Королева Юга, стр. 82

Непредсказуемая, легко срывающаяся на конфликт, в разладе сама с собой и со всем миром, она будто умирала, не умирая. И ей было наплевать. Вот слова, довольно точно описывающие ее состояние. А ведь непредсказуемый человек не годится для участия в подобном бизнесе, столь чувствительном к любому скандалу. Последний эпизод произошел совсем недавно: одна несовершеннолетняя особа с сомнительными связями и еще более сомнительными душевными качествами, не таясь, крутилась вокруг Пати до тех пор, пока некая грязная история — излишества, наркотики, кровотечение и доставка в больницу в пять часов утра — чуть не попала на страницы газет; а чтобы она туда не попала, пришлось использовать все доступные средства — деньги, связи, шантаж. В итоге история была похоронена. В жизни всякое бывает, сказала Пати, когда Тереса решила жестко поговорить с ней. Для тебя, Мексиканка, все просто. У тебя есть все, а плюс к тому — мужик, который тебя обслуживает. Так что живи своей жизнью, а мне предоставь жить моей. Потому что я не требую у тебя отчета и не суюсь в то, что меня не касается. Я твоя подруга. Я платила и плачу тебе за твою дружбу. Я выполняю договор. А ты, так легко покупающая все, уж позволь мне, по крайней мере, купить саму себя. И послушай. Ты всегда говоришь, что мы в половинной доле — не только в деловых или денежных вопросах. Я согласна. Вот это и есть моя чертова свободно избранная и обдуманная доля.
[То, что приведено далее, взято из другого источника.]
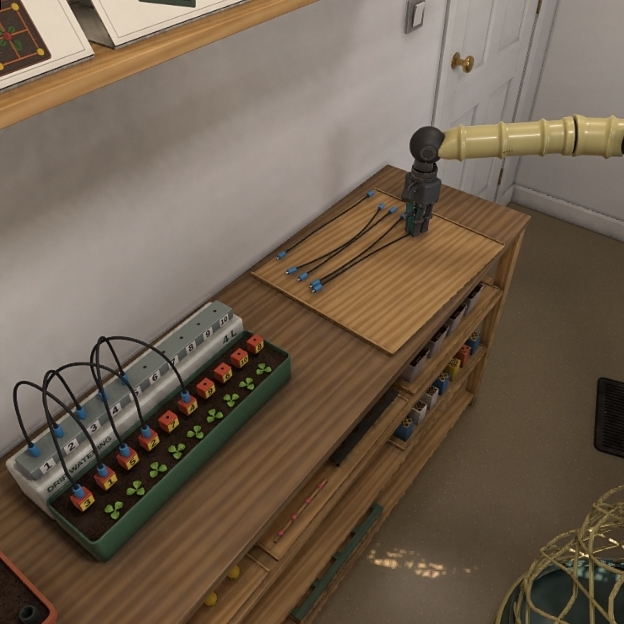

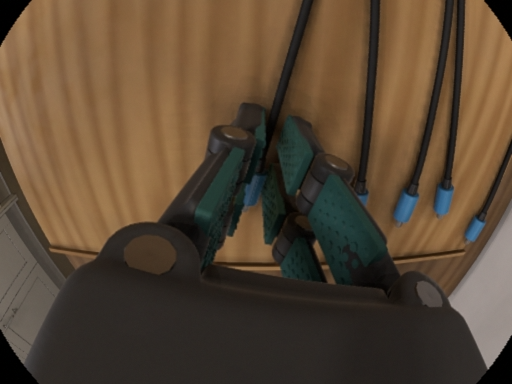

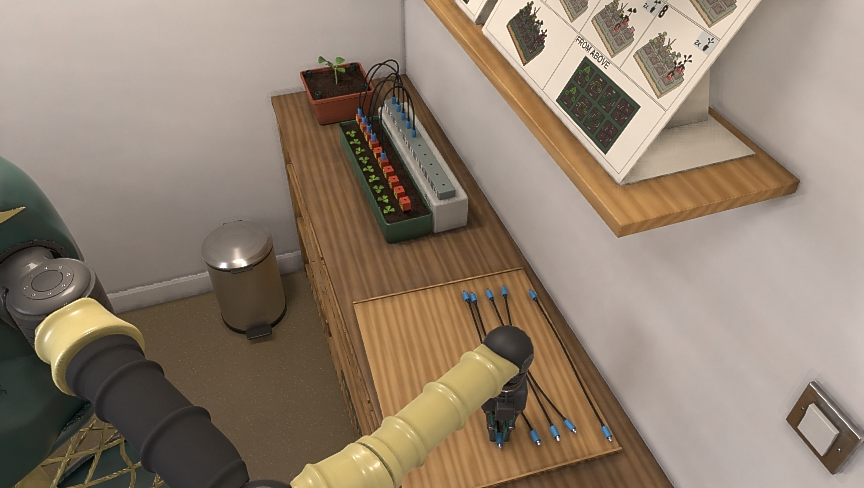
Даже Олег Языков предупредил ее. Будь осторожна, Теса. Ты рискуешь не только деньгами — ты рискуешь свободой и жизнью. Но решать тебе. Конечно. В любом случае нелишне, чтобы ты кое о чем себя спросила. Да. Кое о чем. Например, какая часть причитается тебе. За что ты в ответе. За что нет. До какой степени ты сама подготовила все это, приняв ее игру. Ведь бывает и пассивная ответственность — такая же серьезная, как любая другая. Бывает тишина, о которой нельзя сказать: я внимательно слушал и не услышал ничего, кроме тишины. Да. Начиная с определенного момента жизни каждый в ответе за то, что он делает. И за то, чего он не делает. Что и как сложилось бы, если бы. Тереса иногда размышляла об этом. Если бы я. Может, это и был ключ к разгадке, но ей казалось невозможным смотреть с другой стороны этого барьера, все более явственного и неизбежного. Ее злило, что время от времени то ли неловкость, то ли угрызения совести накатывают на нее смутными волнами, будто наполняя собой ее ладони, а она стоит и не знает, что с ними делать. А почему, собственно, я должна переживать, говорила она себе.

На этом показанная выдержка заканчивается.